Metal–Salen-Incorporated conjugated microporous polymers as robust artificial leaves for solar-driven reduction of atmospheric CO2 with H2O

Abstract

Exploration of efficient and stable photocatalysts to mimic natural leaves for the conversion of atmospheric CO₂ into hydrocarbons utilizing solar light is very important but remains a major challenge. Herein, we report the design of four novel metal–salen-incorporated conjugated microporous polymers as robust artificial leaves for photoreduction of atmospheric CO₂ with gaseous water.

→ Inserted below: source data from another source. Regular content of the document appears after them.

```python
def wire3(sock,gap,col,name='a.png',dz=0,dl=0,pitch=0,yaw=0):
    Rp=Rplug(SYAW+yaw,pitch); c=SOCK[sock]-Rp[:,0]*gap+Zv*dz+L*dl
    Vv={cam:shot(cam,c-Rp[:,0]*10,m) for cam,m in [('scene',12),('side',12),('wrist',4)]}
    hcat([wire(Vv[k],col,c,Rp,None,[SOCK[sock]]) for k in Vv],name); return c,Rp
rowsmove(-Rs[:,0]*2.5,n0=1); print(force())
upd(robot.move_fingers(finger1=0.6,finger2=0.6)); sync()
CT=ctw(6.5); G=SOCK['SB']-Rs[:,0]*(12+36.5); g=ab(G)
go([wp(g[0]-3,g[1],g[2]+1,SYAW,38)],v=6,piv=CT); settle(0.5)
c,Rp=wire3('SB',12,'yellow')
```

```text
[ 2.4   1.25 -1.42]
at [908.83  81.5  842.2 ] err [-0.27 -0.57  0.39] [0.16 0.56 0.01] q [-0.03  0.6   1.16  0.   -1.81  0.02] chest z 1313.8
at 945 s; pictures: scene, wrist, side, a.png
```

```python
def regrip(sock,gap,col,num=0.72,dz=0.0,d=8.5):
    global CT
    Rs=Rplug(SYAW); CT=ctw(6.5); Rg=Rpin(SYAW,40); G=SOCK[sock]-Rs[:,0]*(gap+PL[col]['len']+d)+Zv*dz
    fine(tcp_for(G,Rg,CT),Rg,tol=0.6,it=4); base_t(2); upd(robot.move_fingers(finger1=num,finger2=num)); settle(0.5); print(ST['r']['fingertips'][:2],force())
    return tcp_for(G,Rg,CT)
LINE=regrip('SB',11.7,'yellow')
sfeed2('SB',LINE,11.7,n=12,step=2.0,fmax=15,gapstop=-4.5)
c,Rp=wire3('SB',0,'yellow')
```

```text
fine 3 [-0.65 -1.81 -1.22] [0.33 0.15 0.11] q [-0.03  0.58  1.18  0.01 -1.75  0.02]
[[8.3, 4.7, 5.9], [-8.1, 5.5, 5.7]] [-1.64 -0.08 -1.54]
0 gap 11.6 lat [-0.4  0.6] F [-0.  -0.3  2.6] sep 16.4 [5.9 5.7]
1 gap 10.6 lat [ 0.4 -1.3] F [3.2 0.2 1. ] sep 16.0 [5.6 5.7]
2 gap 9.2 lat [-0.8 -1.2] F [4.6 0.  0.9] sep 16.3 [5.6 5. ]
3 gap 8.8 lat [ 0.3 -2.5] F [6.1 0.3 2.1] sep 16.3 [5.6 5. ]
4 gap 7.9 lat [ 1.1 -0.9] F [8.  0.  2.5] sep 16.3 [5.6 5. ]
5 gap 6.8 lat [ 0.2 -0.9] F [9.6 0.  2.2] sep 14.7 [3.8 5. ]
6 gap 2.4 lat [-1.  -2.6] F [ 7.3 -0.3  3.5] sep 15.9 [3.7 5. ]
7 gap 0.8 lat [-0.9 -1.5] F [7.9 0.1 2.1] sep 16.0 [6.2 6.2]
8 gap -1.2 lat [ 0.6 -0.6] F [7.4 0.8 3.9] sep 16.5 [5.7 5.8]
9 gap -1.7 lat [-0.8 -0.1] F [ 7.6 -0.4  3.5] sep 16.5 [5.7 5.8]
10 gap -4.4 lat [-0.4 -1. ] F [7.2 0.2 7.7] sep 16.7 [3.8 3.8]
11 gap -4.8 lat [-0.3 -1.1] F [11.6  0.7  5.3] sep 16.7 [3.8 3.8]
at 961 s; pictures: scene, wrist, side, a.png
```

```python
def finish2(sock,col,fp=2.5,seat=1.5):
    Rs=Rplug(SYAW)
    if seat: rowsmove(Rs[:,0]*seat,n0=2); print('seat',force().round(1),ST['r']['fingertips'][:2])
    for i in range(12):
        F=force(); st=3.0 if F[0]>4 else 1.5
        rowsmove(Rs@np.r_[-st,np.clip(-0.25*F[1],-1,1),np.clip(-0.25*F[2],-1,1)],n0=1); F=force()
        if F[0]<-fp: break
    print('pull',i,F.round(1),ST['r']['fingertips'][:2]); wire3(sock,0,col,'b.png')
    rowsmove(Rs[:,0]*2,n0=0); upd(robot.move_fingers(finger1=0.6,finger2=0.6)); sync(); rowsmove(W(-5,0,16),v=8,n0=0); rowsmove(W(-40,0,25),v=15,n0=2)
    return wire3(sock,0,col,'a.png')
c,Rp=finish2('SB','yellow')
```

Owing to the rich nitrogen and oxygen moieties in the polymeric frameworks, they show a maximum CO₂ adsorption capacity of 46.1 cm³ g⁻¹ and adsorption selectivity for CO₂/N₂ of up to 82 at 273 K. Under air atmosphere and simulated solar light (100 mW cm⁻²), TEPT-Zn shows an excellent CO yield of 304.96 μmol h⁻¹ g⁻¹ with a selectivity of approximately 100%, which represents one of the best results in terms of organic photocatalysts for gas-phase CO₂ photoreduction so far. Furthermore, only small degradation in the CO yield is observed even after 120-h continuous illumination. More importantly, a good CO yield of 152.52 μmol g⁻¹ was achieved by directly exposing the photocatalytic reaction of TEPT-Zn in an outdoor environment for 3 h (25–28°C, 52.3 ± 7.9 mW cm⁻²). This work provides an avenue for the continued development of advanced polymers toward gas-phase photoconversion of CO₂ from air.